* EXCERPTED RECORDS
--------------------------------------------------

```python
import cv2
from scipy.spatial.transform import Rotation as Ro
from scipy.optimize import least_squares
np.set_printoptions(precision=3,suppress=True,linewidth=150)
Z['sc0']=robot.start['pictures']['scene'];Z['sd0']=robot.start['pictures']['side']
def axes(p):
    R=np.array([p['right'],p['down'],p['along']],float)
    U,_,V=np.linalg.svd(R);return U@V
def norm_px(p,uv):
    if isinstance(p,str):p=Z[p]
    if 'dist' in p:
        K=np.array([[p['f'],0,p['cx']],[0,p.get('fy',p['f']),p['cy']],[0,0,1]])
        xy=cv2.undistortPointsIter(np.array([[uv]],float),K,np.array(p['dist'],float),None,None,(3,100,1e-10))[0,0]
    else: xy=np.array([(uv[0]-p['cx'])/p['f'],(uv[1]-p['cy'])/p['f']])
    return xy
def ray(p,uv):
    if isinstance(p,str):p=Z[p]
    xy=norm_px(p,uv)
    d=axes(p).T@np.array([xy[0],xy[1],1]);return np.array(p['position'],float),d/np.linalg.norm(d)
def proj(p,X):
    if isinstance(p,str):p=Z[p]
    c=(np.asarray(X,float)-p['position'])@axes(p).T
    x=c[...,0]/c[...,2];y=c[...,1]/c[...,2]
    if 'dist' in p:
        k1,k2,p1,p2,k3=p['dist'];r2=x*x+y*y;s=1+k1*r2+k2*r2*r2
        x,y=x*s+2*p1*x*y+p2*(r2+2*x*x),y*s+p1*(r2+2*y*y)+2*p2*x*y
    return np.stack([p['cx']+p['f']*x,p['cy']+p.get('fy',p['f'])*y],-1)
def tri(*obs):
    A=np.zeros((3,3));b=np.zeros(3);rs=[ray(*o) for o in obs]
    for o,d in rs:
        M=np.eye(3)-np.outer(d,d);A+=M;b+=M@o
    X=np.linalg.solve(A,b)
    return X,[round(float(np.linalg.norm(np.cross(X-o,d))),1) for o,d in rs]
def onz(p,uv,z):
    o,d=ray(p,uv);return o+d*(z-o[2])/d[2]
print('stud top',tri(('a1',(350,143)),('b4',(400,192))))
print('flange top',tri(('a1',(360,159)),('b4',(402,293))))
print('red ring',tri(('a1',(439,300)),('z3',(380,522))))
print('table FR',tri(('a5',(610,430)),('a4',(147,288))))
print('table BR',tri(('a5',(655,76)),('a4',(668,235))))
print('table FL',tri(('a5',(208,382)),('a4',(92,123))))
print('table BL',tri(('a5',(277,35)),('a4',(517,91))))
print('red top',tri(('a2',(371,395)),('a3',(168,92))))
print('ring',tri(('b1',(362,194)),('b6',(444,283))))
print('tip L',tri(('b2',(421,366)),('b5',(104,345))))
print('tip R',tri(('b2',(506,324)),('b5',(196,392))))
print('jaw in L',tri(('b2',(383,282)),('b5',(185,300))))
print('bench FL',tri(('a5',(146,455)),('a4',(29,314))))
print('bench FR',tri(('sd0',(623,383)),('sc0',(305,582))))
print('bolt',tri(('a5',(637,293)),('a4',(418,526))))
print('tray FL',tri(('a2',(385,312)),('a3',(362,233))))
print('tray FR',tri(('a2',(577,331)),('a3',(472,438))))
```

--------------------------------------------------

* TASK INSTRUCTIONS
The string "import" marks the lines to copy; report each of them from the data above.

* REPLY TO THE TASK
import cv2
from scipy.spatial.transform import Rotation as Ro
from scipy.optimize import least_squares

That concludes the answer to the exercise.